Despite Improving Economy, Obama’s Approval Rating Stays Low

(Los Angeles Times/MCT) -

The stock market has hit sky-scraping highs, the unemployment rate has dipped to a five-year low and any number of economic statistics — new car sales, home prices, consumer spending — point to a perked-up economy that is steadily growing.

But one thing that has changed little is President Barack Obama’s job approval rating, which tumbled over the past year to the anemic 40 percent range and remains stuck near the low point of his administration.

The chasm is striking, and a worrisome thing for Democrats already facing a tough election year. One of the most reliable barometers of political well-being is the state of the economy. Good times usually bring good tidings; woe to the incumbent and party in the White House when times are tough. In the case of Obama and fellow Democrats, however, there has been a clear disconnect between economic indicators and political popularity.

The reasons are many, among them the depth of the Great Recession and the toll of the president’s health care reform effort, which has dragged down assessments of the president’s competence and trustworthiness.

The most important factor, though, may be the widely held view that, statistics aside, the economy is struggling and many, if not most, Americans have not benefited from the lumbering recovery. Significantly, millions who want to work still can’t find jobs.

“People are hunkered down,” said Lawrence Mishel, president of the Economic Policy Institute, a left-leaning Washington think tank that focuses on how policies affect low- and moderate-income families. “Very few are having an easy time of it.”

It is not unusual for widespread pessimism to fly in the face of upbeat economic news, even long after recovery has taken hold.

In 1994, well into the turnaround that began the boom years under President Bill Clinton, people remained dissatisfied with the state of the economy, according to surveys by the Pew Research Center. It was only in the latter part of the Clinton administration, after successive years of strong job growth, that attitudes changed, helping Democrats win seats in the 1998 midterm election. (Clinton’s own 1992 victory came about when voters ignored the budding economic recovery under President George H.W. Bush and ousted the Republican incumbent.)

The Great Recession began in December 2007 and ended in June 2009, according to the National Bureau of Economic Research, a private group in Cambridge, Mass., that officially charts the nation’s business cycles. That means the country is 4 years into recovery, technically speaking. However, job growth did not resume until 2010, and even with the 2 million positions added last year, the country still has not recovered all the jobs lost in the downturn, the steepest since the Great Depression of the 1930s.

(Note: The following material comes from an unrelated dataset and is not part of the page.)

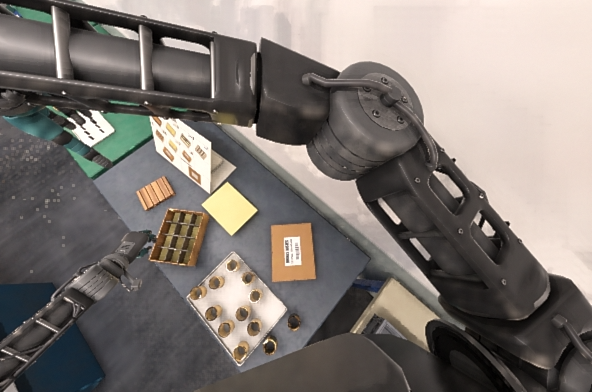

Given a steady stream of good-tinged-with-bad news — the jobless rate, for instance, fell last month to 6.7 percent, the lowest level since October 2008, but only because so many stopped looking for work — polls continue to find a deep well of discouragement. Six in 10 said in a December Pew survey the news they were hearing about the economy was mixed; far more, 31 percent said they were hearing mostly bad news, compared to 7 percent who said the news was mostly good.